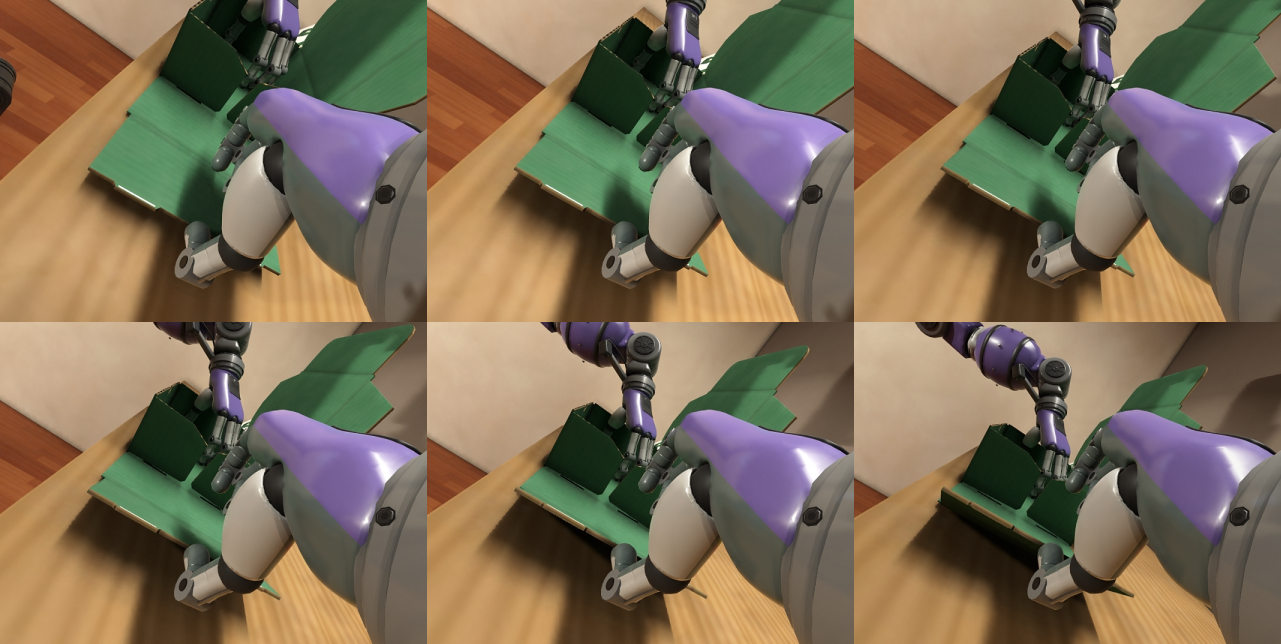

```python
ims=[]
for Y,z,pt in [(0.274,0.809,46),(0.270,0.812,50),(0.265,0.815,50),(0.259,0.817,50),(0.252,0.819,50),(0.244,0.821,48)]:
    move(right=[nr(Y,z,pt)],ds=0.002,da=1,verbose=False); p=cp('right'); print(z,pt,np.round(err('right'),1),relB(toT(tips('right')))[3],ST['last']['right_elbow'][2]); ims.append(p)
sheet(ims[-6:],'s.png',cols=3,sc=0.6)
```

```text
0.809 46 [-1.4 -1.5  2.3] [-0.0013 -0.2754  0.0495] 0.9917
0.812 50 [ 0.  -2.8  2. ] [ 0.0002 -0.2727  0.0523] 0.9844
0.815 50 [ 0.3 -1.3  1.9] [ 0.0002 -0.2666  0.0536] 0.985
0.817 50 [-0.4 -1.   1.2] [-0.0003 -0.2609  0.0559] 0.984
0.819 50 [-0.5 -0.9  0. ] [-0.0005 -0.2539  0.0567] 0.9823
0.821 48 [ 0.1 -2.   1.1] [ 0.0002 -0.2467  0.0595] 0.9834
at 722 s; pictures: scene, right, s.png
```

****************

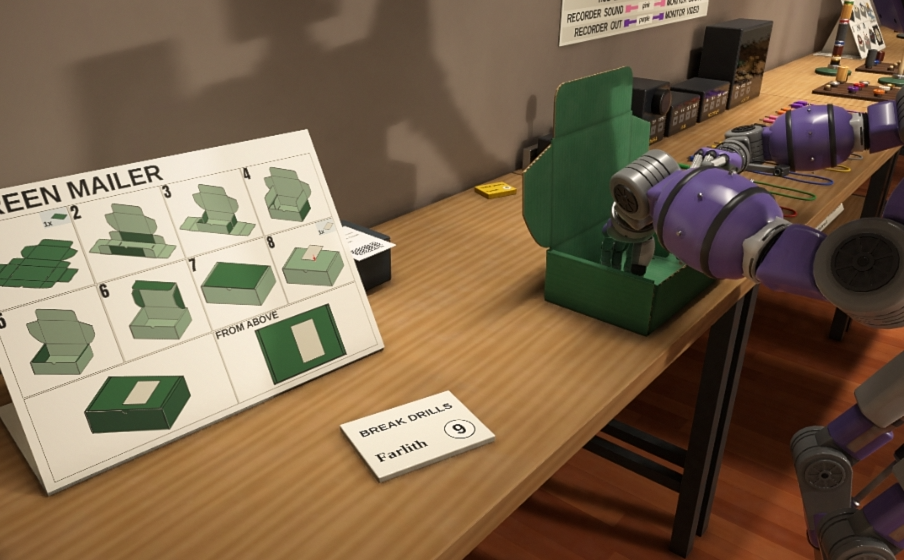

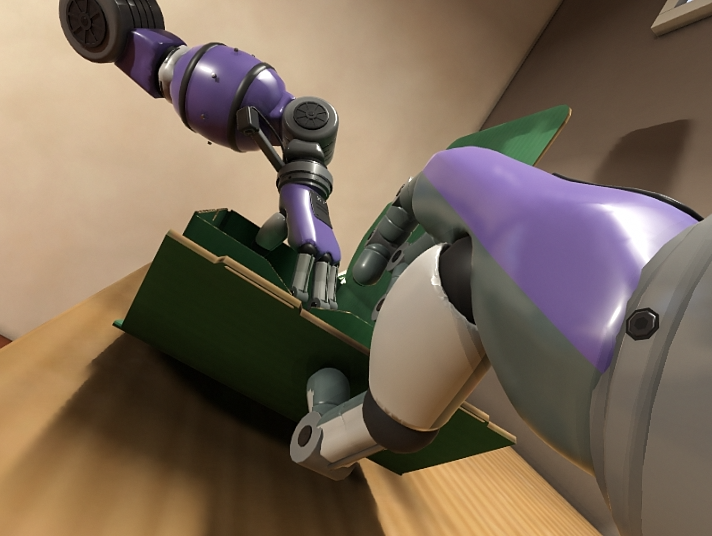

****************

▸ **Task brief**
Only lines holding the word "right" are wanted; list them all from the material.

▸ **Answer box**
    move(right=[nr(Y,z,pt)],ds=0.002,da=1,verbose=False); p=cp('right'); print(z,pt,np.round(err('right'),1),relB(toT(tips('right')))[3],ST['last']['right_elbow'][2]); ims.append(p)
at 722 s; pictures: scene, right, s.png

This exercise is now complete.